Why this matters:
A team of scientists at Henry Ford Health + Michigan State University Health Sciences have uncovered a mechanism that allows certain head and neck cancers to hide from the immune system, a discovery that could change how some of the most treatment resistant tumours are approached.
The study, published in Proceedings of the National Academy of Sciences, or PNAS, identifies a single protein at the heart of this invisibility and shows that removing it can make hidden tumours vulnerable to treatment.
For years, physicians and researchers have known that these cancers, which are associated with the Human Papillomavirus, or HPV, lack the markers cells use to signal distress, known as MHCI molecules.
Without these molecular red flags, the immune system simply doesn’t see that there is a problem with the cell. Until now, the field had only fragments of the explanation.
The team, led by Dohun Pyeon, Ph.D., professor in the Department of Microbiology, Genetics, & Immunology, has now demonstrated that HPV coopts a protein called MARCHF8 to dismantle those markers before the immune system can recognise the cancer cells.
When the researchers removed MARCHF8 in experimental models, the immune system immediately began clearing the tumours — even in cases where standard immunotherapy had previously failed.
The effect was striking.

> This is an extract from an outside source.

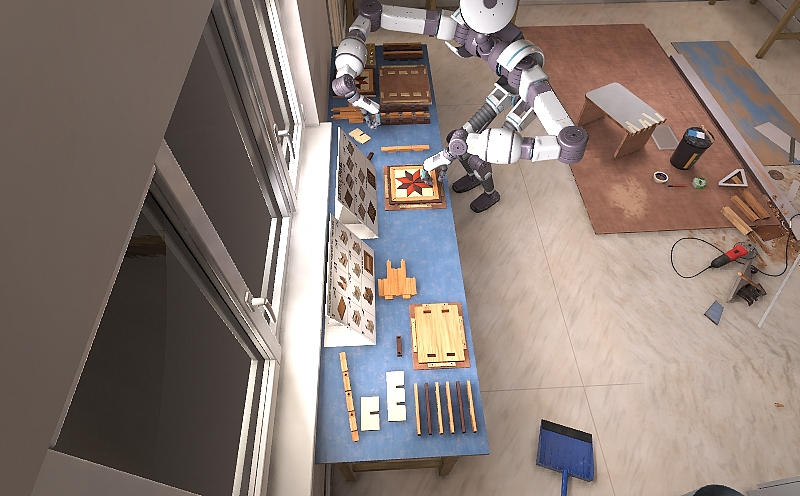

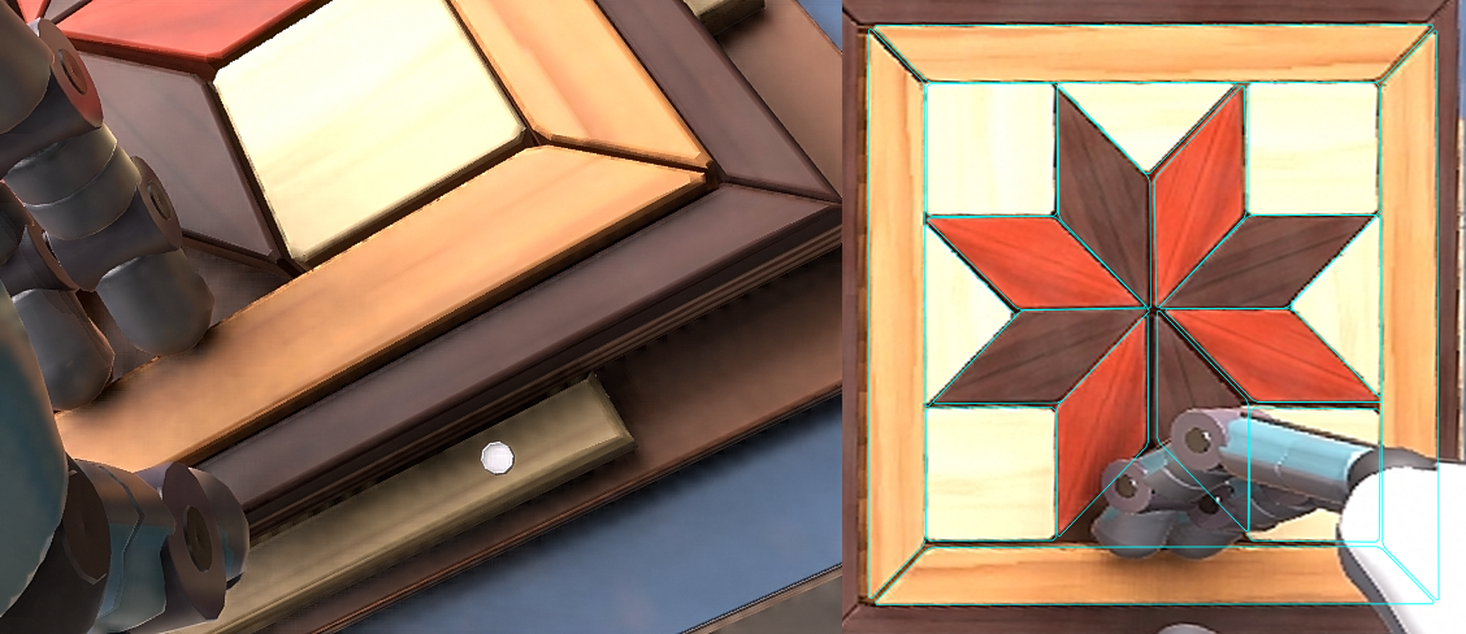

Without MARCHF8, immune cells such as CD8+ T cells and natural killer cells rapidly entered the tumour microenvironment, restoring an immune response that had been absent.
“The most exciting part is that our discovery worked on tumours that were previously impossible to treat,” said Pyeon.

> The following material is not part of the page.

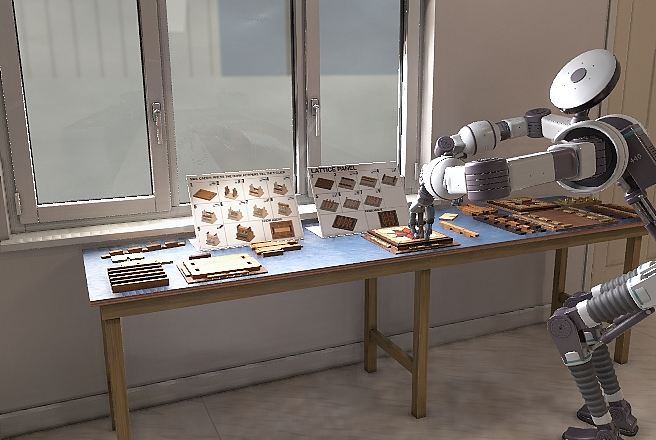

“By combining this new genetic approach with standard immunotherapy drugs, we were able to turn “cold” tumours that typically ignore treatment into “hot” tumours where the immune system can prevail,” he said.
“This suggests that in the future, we might be able to help patients who currently have no other options by simply stopping the cancer from shredding its red flags.”

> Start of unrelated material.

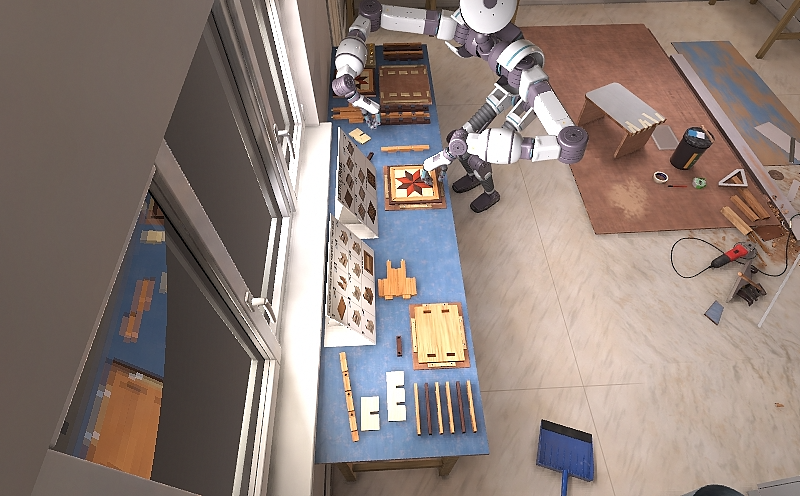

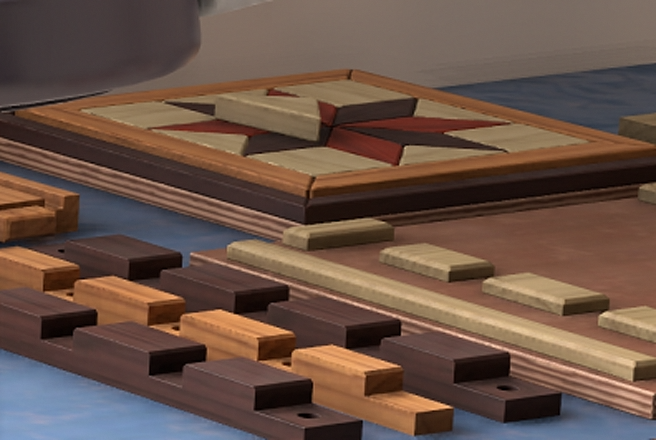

Mohamed Khalil, Ph.D., research assistant professor in the Department of Microbiology, Genetics, & Immunology, is the first author on the paper.
He explained that knocking out MARCHF8 not only suppressed tumour growth but also enhanced the anti-tumour immune response.
“We found that the MARCHF8 knockout activated T cells and enhanced T cells, natural killer cells, and macrophage infiltration into the tumour microenvironment,” said Khalil. “I think we have very promising hope for targeting MARCHF8.”
To analyse immune cells, the team collaborated with Henry Ford Health physician-researcher Qing-Sheng Mi, M.D., Ph.D., vice chair for research in the MSU Department of Dermatology, director of the Centre for Cutaneous Biology and Immunology, and director of the immunology programme of the Henry Ford Cancer Institute at Henry Ford Health.
Mi is also professor of medicine at the MSU College of Human Medicine and serves as the co-principal investigator on this project.
Using single-cell RNA-sequencing, Mi was able to map the tumour microenvironment at an unprecedented resolution.
“We showed knocking out MARCHF8 fundamentally rewires immune cell crosstalk — dramatically boosting the cytotoxic activity of CD8+ T cells and NK cells,” said Mi. “It revealed not just that the therapy works, but precisely how and why.”
Paving the way for future clinical tools
Next, the researchers plan to determine how different immune cells assist T cells in killing tumour cells once the MHCI markers are restored.
Natural killer cells, in particular, appear to play a larger role than previously understood. With this groundwork in place, the team’s goal is to develop a drug that blocks MARCHF8 in humans.
This would allow doctors to combine the new MARCHF8-blocking therapy with existing immunotherapies, offering a lifeline to patients with tumours that currently resist all other treatments.
“This could restore the immune system's ability to recognise and destroy these tumours in combination with existing immunotherapies,” said Mi.
It would allow doctors to offer a lifeline to patients with tumours that currently resist all other treatments.